- 1 cup diced mango
- 1/2 large avocado, diced
- large handful of cherry tomatoes, diced
- 1/4 of a red onion, diced
- 2 TBSP chopped cilantro
- 1 small jalapeño, diced
- juice of 1 large lime, separated
- red pepper flakes
- salt and pepper to taste
- 2 wild salmon fillets, 4-6 oz. each
- ground cumin to taste
- ghee or coconut oil
- Preheat oven to 350 °F. Grease the bottom of a pie dish or baking pan with ghee or coconut oil.
- Add salmon fillets to dish. Sprinkle with salt, pepper, and cumin to taste. Squeeze lime juice on salmon and drizzle with ghee or coconut oil.

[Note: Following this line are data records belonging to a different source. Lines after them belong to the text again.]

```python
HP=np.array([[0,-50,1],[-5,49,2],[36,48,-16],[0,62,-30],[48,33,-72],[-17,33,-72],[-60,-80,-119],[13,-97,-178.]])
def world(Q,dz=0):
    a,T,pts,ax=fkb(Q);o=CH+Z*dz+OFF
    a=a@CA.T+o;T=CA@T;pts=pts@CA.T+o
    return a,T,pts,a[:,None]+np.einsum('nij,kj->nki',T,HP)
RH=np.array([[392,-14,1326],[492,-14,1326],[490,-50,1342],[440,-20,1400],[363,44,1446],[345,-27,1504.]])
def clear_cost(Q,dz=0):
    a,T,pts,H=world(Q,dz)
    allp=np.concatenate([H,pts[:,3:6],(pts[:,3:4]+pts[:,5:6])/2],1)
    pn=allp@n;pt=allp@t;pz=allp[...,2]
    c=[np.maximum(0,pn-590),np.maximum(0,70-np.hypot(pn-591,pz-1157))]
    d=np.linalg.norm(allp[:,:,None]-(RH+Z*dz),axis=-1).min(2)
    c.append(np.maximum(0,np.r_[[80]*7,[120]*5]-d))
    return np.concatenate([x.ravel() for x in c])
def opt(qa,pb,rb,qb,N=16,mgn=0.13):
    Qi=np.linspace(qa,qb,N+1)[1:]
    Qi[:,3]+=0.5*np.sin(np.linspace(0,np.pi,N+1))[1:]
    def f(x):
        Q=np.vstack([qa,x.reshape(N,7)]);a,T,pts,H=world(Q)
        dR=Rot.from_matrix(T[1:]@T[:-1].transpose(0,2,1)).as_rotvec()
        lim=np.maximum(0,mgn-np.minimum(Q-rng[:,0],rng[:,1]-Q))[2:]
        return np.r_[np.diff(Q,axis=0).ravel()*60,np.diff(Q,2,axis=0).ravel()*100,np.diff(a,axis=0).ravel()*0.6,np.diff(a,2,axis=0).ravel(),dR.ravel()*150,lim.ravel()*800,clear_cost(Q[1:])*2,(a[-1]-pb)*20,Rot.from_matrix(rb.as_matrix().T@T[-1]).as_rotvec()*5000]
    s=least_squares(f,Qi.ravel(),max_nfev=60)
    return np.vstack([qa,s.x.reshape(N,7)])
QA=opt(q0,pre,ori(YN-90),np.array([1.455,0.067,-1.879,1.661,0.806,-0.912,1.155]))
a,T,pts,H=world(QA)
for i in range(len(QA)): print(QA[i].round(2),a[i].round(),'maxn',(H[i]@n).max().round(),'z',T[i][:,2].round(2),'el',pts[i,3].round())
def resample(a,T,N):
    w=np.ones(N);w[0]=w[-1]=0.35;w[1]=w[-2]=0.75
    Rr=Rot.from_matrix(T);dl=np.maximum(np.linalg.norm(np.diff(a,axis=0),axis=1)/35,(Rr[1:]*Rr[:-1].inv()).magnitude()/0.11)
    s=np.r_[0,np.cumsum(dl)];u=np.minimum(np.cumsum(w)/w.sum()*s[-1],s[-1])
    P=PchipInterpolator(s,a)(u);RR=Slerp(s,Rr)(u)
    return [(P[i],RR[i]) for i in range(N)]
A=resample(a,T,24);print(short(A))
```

- Bake salmon in oven for approximately 10 minutes until fish flakes easily with a fork. You may need to cook 3-5 minutes longer if your fillets are thick.
- Make salsa while salmon is cooking. Toss mango, avocado, tomatoes, red onion, cilantro, and jalapeño in a bowl. Add juice from 1/2 of the lime, salt and pepper to taste, and red pepper flakes. Toss until well combined.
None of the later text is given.